Tuesday, July 26, 2011

We can change so much, but not change at all...

Hi Friends,

We have been busy lately at the Earls household. Our home has been buzzing with friends old and new and I realized this week that I relish in their company. I love having people visit and stay in this beautiful rental home God has blessed us with. It fills my heart with joy to cook comfort foods (mostly Kiki recipes), bake naughty sweets (that are filled with chocolate), drink familiar coffee (hazelnut was our college flavor of choice), and wake up to friendly faces of the past.

This week my roommates from college stayed with me. Their sweet faces, their silly stories, their unique intricacies, their perfume, their laughter....it all takes me back to my days at Liberty University. Days I loved and desperately miss. Its amazing how we can change so much, but not change at all:) I'm pretty sure I'm still as wild and mildly inappropriate as I've always been. Amber still bounces around with her mischievous laugh and is as loyal as any friend could be. Niki is still sweet and grounded (which was always good in 118B and is still good now), and Kirsten is forever joyful and creative....and totally silly and I love that! Here's a picture of all of us above (left to right): Amber (and Levi), Me (and Bells), Niki (and part of Gabe's head), and Kirsten (and her child/dog Millington)...

118B Watergate FOREVER (P.S. that was our townhouse number in college).

Oh, and we threw a little party for my friend Sarah this last weekend as well! It was her 30th and she wanted a "90's House Party"...she deserved a good bash so I was pumped. I also couldn't have been more excited about my chance to be transformed into Jessie Spano from Saved by the Bell! Oh yes, I did the reenactment with the caffeine pills (for questions about such reenactment click here...it will all make sense and you will be slightly concerned about my sanity)!






On a completely different note... (my mind is in a constant state of wandering friends...it's scary, ask Josh).

This excerpt below was taken from a book called, "The Special Child" and it reminds me of God's unfailing love. He makes all things work together for his purpose. He equips us daily with the tools we need to live life here on earth, and for that I am thankful...

Read and be blessed and challenged as I was...
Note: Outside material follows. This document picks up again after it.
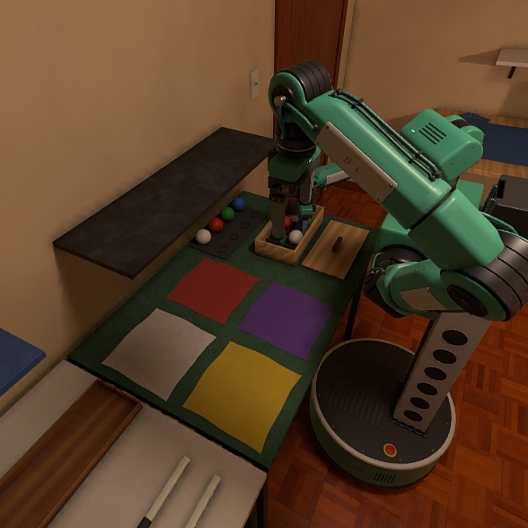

In Mark 8:34 Jesus says, “If anyone wants to be my follower, he must deny himself, shoulder his cross and follow me.” Christ’s words were addressed not only to the people of his time, but also to us today: each of us who desires to follow him must be willing to carry the burden laid on us by God. Because the cross each person carries is different, we sometimes tend to look at others and compare our lot with theirs. When envy makes us dissatisfied with ourselves, we look at others and think, for instance, “He (or she) is so athletic” — or articulate, or musical, or easy-going — and we begin to wonder whether the person we envy has any cross at all to bear.

Every man, woman, and child has his or her own burden to carry. Even the Apostle Paul had a “thorn in his flesh.” He asked God to remove it, but God answered him, “My grace is sufficient for you, for my power is made perfect in weakness” (2 Cor. 12:8). If we accept the grace God gives us, we will be able to bear the heaviest cross. And, strange as it may seem, it can even become a blessing.

The discovery that a newborn child is disabled can be a deeply shaking ex­perience for any couple. Unfortunately it is common for some, in their shock, to assume that they have done something wrong. I would advise parents to give no room to such thoughts. Rather, turn to God and seek to see the situ­ation as from his eyes — as a blessing that can lead you closer to each other and to God. He comes close to us through every child, but especially through children with disabilities.

....end of excerpt.

Not sure why you clicked on the blog today but, I urge you (as I urge myself) in all situations to not envy others. We can envy and not even know it. I know you understand what I mean...it's a sneaky sin that manifests itself in some of life's bests moments... marriages, child birth, new homes, successful children, successful spouses, church, work....the list goes on...

I battle this too often with Bella. I'm not sure if I would call it envy, more like a feeling of loss on her behalf. Loss in the sense that she is not "perfect" in the world's sense of the word. God is good and constantly reminds me that in his eyes she has a heavenly perfection. These reminders give me peace. Then I feel so blessed that God chose ME for HER. I feel special...I am thankful for my girl and her differences.

Annie


1 comment:

  1. I had to smile when I just read your thought about not envying others, as I struggle with it from time to time in regards to wanting to have a child. I appreciate your thoughts. I have been reading your blog off and on for a few months now, as my husband was inquiring about being a navy chaplain, so I tried to find as much information as I could about all that entails, and came across your blog. Thanks again!